Yossef estimait que lorsqu’un Juif part de la terre de son père pour se rendre en exil, il doit d’abord créer un symbole qui lui rappellera ne jamais devoir oublier son origine et son identité. C’était Ménaché, l’aîné de Yossef, qui jouait ce rôle de symbole.

En d’autres termes, Yossef disait à son père : « Ce n’est pas ainsi. « Ménaché est le premier service auquel un Juif doit se prêter en exil. »

Yaakov l’admit : « Je sais, le service de Ménaché vient en premier mais celui d’Ephraïm est plus grand ».

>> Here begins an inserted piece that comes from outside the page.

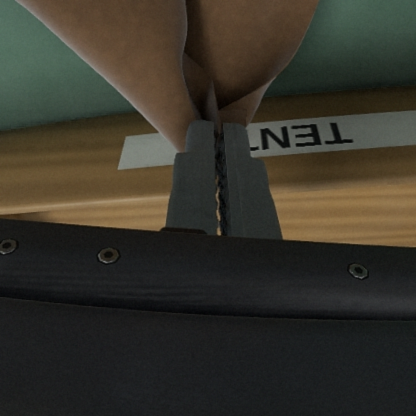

Le service d’Ephraïm consiste à « fructifier » en terre d’exil. L’objectif de l’exil n’est pas seulement de nous lier à nos racines mais surtout de révéler la Divinité partout où nous sommes. C’est de cette manière que nous transformons l’exil en Rédemption. Concrètement, cela signifie inspirer nos coreligionnaires à étudier la Torah et à pratiquer les Mitsvot et enseigner les lois Noa’hides aux non Juifs.

Bénir les autres

Chaque vendredi soir et à la veille de Yom Kippour, nombreux sont ceux qui ont la coutume de bénir leurs enfants pour qu’ils soient comme Ménaché et Ephraïm. Cette combinaison d’énergies leur donne le courage et l’endurance pour surmonter les épreuves et les tribulations de l’exil.

Cela nous transmet un message très fort : « Où que se trouve un Juif, il peut conserver son Judaïsme ». La preuve en est donnée par Ephraïm et Ménaché qui grandirent en exil et n’en subirent aucune influence.

Nos ancêtres, Avraham, Its’hak et Yaakov vécurent essentiellement sur la Terre Sainte d’Israël et ne durent pas surmonter les mêmes défis. C’est pour cela que nous bénissons nos enfants au nom d’Ephraïm et de Ménaché plutôt que par les noms de nos Patriarches.

L’on pourrait se demander quelle force nous détenons pour pouvoir attribuer une telle bénédiction. La réponse est que Yaakov transmit cette faculté à chaque Juif. Et c’est la raison pour laquelle le mot « Lémor », « pour dire » ou « pour transmettre » s’écrit avec un vav. Cette longue lettre verticale représente le fait de faire descendre les bénédictions. C’est par elle que Yaakov donna à chaque Juif la possibilité de « faire descendre » ses bénédictions.

Comment fructifier ?

Pour que nous et nos enfants puissions toujours fructifier dans cet exil, où que nous soyons sur cette terre, il nous faut tout d’abord nous souvenir de notre origine et de notre identité. Jamais nous ne devons oublier le Mont Sinaï. Jamais nous ne devons oublier Jérusalem. Jamais nous ne devons oublier nos grand-mères ni nos grands-pères. Alors, vient la tâche la plus importante qui est d’illuminer l’obscurité de l’exil. Nous l’accomplissons en recevant des invités à notre table du Chabbat, en instituant des moments fixes pour étudier la Torah, en enseignant à ceux qui ont moins de connaissances que nous et en accomplissant des actes de bonté et de générosité, comme par exemple rendre visite et aider les plus fragiles et les plus démunis.

Le Rabbi nous a dit de « nous préparer, nous et le monde entier, à recevoir notre juste Machia’h. ». Nous devons donc vivre avec Ephraïm, vivre la rédemption.